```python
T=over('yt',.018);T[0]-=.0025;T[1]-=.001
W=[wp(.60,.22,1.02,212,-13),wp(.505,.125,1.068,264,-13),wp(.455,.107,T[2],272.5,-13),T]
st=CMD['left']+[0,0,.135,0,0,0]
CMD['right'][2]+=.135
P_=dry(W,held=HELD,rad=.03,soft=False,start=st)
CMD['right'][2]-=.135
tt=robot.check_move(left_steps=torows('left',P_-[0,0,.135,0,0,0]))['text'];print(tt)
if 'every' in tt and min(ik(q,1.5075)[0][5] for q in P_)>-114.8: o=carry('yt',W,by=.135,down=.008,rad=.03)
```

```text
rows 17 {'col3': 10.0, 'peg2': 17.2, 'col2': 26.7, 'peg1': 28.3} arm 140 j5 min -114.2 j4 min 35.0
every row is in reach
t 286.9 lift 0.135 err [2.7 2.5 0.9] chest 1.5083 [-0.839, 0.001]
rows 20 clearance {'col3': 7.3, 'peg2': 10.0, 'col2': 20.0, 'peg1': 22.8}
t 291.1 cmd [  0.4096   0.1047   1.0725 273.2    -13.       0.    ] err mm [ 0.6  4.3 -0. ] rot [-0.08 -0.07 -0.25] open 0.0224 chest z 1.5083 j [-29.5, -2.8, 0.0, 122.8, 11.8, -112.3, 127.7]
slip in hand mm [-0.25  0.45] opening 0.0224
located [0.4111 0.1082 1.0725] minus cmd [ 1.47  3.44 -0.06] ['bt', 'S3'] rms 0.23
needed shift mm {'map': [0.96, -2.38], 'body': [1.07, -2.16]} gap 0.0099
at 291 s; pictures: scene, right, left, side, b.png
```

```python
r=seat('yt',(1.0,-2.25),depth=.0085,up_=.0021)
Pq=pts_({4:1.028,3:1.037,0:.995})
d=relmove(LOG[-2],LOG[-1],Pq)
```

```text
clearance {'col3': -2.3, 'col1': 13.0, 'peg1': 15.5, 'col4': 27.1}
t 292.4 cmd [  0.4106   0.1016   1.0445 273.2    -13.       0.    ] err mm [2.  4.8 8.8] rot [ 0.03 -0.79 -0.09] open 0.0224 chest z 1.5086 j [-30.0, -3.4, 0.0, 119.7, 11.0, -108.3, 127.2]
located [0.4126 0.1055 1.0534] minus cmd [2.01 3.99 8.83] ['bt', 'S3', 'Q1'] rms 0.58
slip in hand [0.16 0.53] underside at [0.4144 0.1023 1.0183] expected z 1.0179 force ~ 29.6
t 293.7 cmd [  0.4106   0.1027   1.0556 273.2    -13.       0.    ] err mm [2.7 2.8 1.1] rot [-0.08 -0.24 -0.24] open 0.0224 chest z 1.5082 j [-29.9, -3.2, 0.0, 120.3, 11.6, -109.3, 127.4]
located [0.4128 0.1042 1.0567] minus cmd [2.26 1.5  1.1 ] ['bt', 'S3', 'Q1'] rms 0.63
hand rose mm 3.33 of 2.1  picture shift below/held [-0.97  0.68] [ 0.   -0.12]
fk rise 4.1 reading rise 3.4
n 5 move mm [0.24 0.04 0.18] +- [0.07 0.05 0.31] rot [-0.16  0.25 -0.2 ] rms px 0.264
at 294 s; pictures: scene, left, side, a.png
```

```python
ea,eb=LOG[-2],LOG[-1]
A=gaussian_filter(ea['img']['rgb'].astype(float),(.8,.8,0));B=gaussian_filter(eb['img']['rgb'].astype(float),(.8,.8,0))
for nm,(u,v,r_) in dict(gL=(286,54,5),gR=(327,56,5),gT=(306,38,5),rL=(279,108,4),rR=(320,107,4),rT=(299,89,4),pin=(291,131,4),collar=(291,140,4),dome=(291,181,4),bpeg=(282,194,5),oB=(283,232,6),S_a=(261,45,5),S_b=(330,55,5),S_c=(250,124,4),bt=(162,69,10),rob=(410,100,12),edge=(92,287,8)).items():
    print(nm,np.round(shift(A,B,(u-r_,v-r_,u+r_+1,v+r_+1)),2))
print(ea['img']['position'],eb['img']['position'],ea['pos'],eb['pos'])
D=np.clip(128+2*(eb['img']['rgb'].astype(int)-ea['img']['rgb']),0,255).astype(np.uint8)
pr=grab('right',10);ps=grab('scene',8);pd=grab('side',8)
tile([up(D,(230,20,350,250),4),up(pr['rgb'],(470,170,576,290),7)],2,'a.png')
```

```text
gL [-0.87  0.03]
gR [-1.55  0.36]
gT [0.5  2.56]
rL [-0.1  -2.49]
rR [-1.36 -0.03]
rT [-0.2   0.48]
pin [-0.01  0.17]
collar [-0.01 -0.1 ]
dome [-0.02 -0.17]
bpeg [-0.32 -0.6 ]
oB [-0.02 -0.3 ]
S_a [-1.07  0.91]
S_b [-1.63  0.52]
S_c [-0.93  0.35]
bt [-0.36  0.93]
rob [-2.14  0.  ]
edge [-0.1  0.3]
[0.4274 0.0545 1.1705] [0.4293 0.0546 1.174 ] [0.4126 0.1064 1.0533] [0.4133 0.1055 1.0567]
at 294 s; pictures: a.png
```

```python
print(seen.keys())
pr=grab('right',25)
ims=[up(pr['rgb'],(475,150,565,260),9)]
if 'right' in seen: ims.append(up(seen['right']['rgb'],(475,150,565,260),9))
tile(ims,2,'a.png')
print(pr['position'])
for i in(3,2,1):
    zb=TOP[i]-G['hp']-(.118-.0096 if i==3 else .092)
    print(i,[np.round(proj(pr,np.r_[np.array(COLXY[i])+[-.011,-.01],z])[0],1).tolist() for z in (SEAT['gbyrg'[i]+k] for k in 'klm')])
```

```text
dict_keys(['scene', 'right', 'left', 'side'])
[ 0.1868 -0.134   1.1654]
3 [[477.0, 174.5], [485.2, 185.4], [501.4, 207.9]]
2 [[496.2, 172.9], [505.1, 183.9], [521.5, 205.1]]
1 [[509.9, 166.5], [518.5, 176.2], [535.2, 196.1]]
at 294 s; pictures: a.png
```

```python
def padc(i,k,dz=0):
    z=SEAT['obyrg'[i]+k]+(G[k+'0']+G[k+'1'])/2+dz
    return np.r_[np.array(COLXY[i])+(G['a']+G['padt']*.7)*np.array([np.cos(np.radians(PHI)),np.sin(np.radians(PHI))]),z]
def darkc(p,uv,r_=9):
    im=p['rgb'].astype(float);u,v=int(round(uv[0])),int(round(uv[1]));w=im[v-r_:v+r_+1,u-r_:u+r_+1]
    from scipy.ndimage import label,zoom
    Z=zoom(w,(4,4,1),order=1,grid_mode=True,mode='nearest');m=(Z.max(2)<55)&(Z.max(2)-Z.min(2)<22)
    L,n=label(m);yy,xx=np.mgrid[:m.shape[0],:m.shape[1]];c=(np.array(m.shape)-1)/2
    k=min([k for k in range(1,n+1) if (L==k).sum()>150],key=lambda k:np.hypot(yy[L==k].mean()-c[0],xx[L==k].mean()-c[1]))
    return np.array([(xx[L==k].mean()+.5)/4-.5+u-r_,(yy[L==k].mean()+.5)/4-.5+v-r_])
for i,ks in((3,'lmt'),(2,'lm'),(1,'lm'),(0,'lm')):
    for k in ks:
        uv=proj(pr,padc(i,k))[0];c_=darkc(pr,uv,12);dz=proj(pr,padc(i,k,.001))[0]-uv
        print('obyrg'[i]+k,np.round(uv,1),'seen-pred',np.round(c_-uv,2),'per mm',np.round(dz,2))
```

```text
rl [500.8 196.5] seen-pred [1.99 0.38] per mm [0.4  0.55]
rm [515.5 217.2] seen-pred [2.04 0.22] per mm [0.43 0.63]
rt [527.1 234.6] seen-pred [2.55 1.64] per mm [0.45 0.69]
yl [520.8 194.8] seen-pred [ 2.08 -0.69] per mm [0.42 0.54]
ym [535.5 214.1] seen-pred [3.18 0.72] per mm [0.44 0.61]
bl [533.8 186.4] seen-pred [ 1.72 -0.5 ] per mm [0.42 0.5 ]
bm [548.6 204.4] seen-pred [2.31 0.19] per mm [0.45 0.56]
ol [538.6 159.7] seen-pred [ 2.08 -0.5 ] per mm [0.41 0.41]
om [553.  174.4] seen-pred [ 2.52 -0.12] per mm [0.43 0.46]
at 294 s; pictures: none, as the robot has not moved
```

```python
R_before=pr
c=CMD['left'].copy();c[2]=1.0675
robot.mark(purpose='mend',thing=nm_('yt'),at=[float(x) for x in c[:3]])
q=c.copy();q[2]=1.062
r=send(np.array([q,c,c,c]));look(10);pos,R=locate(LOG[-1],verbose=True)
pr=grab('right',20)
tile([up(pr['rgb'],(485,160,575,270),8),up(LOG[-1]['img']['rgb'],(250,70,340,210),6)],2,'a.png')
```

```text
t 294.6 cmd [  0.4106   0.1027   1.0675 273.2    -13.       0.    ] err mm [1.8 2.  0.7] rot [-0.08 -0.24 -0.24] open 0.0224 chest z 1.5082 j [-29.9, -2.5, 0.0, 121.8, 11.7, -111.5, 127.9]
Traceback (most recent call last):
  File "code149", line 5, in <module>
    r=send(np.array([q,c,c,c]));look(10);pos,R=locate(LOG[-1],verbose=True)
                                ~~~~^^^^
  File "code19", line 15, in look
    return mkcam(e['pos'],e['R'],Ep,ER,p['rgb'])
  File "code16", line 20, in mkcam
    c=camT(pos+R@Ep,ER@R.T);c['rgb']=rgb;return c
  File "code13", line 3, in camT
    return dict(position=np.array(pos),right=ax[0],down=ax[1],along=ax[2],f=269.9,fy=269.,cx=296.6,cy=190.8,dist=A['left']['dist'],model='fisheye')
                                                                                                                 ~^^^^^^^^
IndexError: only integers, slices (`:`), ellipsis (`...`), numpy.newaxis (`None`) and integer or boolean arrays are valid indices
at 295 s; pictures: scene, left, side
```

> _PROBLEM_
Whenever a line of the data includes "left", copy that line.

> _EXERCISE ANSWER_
st=CMD['left']+[0,0,.135,0,0,0]
tt=robot.check_move(left_steps=torows('left',P_-[0,0,.135,0,0,0]))['text'];print(tt)
at 291 s; pictures: scene, right, left, side, b.png
at 294 s; pictures: scene, left, side, a.png
dict_keys(['scene', 'right', 'left', 'side'])
c=CMD['left'].copy();c[2]=1.0675
    return dict(position=np.array(pos),right=ax[0],down=ax[1],along=ax[2],f=269.9,fy=269.,cx=296.6,cy=190.8,dist=A['left']['dist'],model='fisheye')
at 295 s; pictures: scene, left, side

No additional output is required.